Un’altra illusione nasce dalla confusione tra libertà e diritti. Le libertà tendono alla salvaguardia dell’autonomia individuale – quindi alla produzione di valore d’uso – i diritti tutelano l’accesso alle merci (inclusi i servizi) e contribuiscono a definirne il carattere di obbligatorietà. L’esito è un cortocircuito che Illich chiama con il termine mitologico di Nemesi, la punizione che l’uomo attira su di sé per la sua presunzione e fiducia scriteriata delle istituzioni della megamacchina. Per lui, con l’industrializzazione del desiderio e la tecnicizzazione delle relative risposte circolari, desiderio -consumo- insoddisfazione-desiderio, la dismisura è divenuta fenomeno di massa.“Il progresso materiale è diventato l’obiettivo di Ognuno. La hybris industriale ha infranto la cornice mitica che poneva limiti alle fantasie irrazionali, ha fatto sembrare razionali le risposte tecniche a sogni insensati in una cospirazione tra fornitore e cliente”.

Illich cerca di fornire soluzioni, provando a reiventare il limite nella cosciente accettazione dell’austerità “conviviale”. La soluzione è generosa ma utopistica se non è sorretta da quel forte impianto di principi etici comunitari e spirituali che la modernità ha screditato e gettato nella spazzatura. Più efficace è la rivendicazione di cinque diritti fondamentali della persona orientati a ristabilire un equilibrio “multidimensionale, aperto, suscettibile di modificarsi entro parametri flessibili e tuttavia finiti”, minacciato su diversi piani dell’esistenza.
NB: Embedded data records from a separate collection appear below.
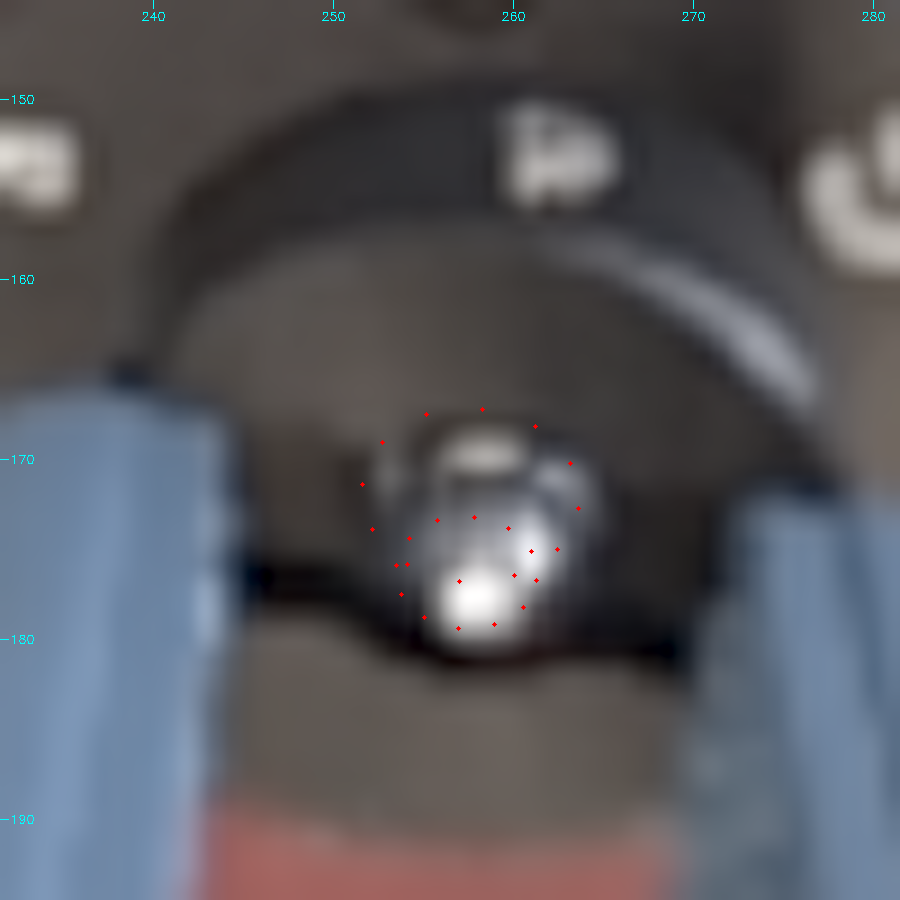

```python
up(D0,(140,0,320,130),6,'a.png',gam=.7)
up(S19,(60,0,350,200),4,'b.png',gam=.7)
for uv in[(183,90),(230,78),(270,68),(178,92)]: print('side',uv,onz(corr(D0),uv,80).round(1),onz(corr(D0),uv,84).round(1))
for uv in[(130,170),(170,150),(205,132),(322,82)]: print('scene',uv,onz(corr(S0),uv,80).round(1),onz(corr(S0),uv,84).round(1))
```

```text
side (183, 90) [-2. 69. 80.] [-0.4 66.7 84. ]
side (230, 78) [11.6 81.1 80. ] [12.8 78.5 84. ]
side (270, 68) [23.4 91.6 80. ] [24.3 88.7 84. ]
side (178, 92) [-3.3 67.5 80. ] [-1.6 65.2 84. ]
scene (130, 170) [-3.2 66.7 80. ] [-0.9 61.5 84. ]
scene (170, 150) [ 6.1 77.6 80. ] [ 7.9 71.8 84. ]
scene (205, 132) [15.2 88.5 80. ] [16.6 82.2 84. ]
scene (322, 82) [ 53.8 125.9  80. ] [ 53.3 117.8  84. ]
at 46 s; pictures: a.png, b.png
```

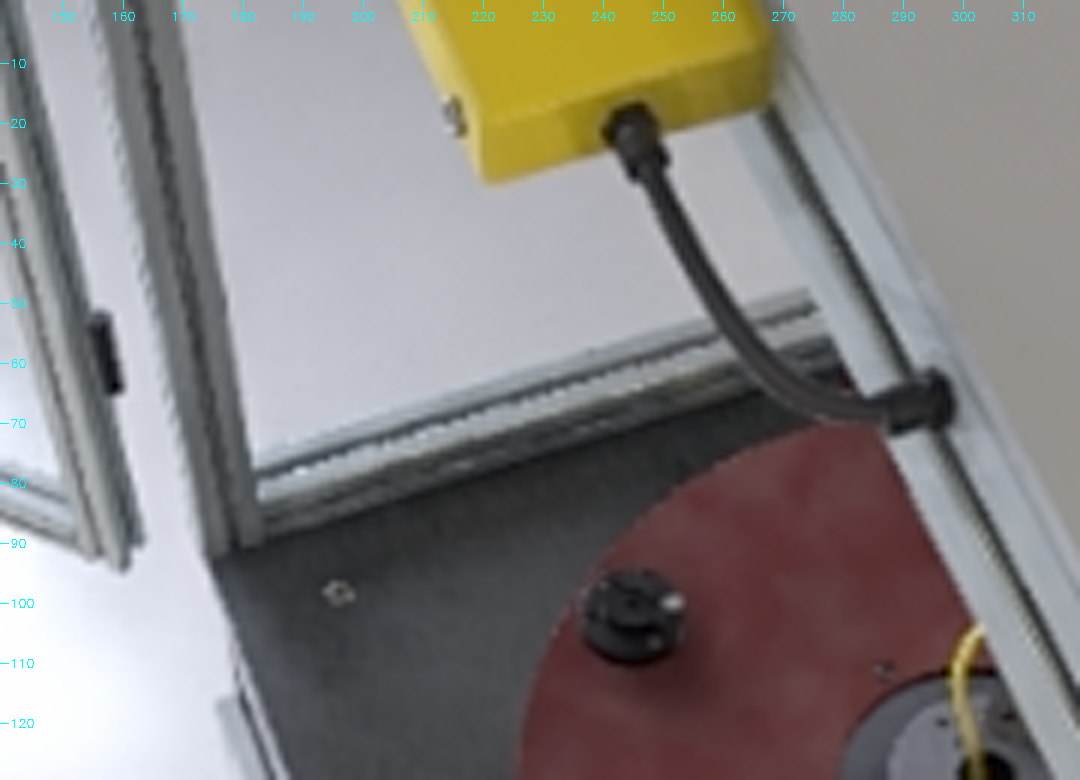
Il primo diritto è quello di conservare le radici nell’ambiente in cui si sono formate, evolute e sviluppate. Poi occorre mantenere l’autonomia dell’azione contro il monopolio radicale, la sua intenzionalità, vanificata dalla super programmazione, minacciata dall’azione degli esperti e dalla potenza devastante della macchina produttiva; il diritto alla parola revocato dalla polarizzazione del potere, i cui strumenti non sono stati mai tanto estesi e “accaparrati a tal punto da una ristretta élite”. Infine l’uomo, per tornare a se stesso, ha diritto a vivere nella tradizione, travolta dall’obsolescenza programmatica che produce la svalorizzazione del passato e nega “il ricorso al precedente. “

Sostenevamo all’inizio che il tempo di Illich è adesso. Le sue idee furono espresse soprattutto negli anni Settanta e Ottanta del XX secolo, ma la loro attualità si è fatta ora bruciante; la preveggenza del prete croato-austriaco lascia senza fiato. La natura, afferma Illich nella Convivialità, è snaturata, l’uomo castrato, sradicato nella creatività, rinserrato nella sua capsula individuale. La collettività è governata dal gioco combinato di una polarizzazione estrema e di una specializzazione a oltranza. Il monopolio radicale riduce gli uomini a materia prima lavorata dagli strumenti. Poco importa se si tratti di un monopolio pubblico o privato: la degradazione della natura, la distruzione dei legami, la disintegrazione dell’uomo non potranno mai servire a uno scopo sociale.

Siamo talmente deformati dalle abitudini industriali e tecnologiche che non sappiamo più scrutare il campo del possibile. L’idea di rinunciare anche a una piccola parte di articoli, merci e servizi è per noi un ritorno alle catene del passato. L’uomo accessorio della megamacchina, ingranaggio della burocrazia, plastilina in mano agli esperti non ha davanti a sé un futuro degno della sua storia. Ivan Illich ci esorta a riconoscere l’esistenza di scale di priorità e limiti naturali. L’equilibrio della vita non può oltrepassare determinate soglie senza travolgere e stravolgere.

Esistono confini insuperabili da riconoscere e rispettare. È il compito a cui ci guida l’opera di Illich, l’irregolare del pensiero innamorato dell’uomo e mai dimentico di Dio. La macchina, spiega, non ha soppresso la schiavitù umana, le ha solo dato una diversa configurazione. Oltrepassata la soglia, la società diventa prigione, e comincia la reclusione per un’umanità cui è sottratta la dimensione etica, comunitaria, conviviale. Igienizzato, disinfettato, in parte biodegradabile, l’universo tecnologico resta un carcere, le cui sbarre postmoderne sono burocrati, esperti, tecnici, pubblicitari, persuasori, specialisti di tutto e di nulla: Nemesi.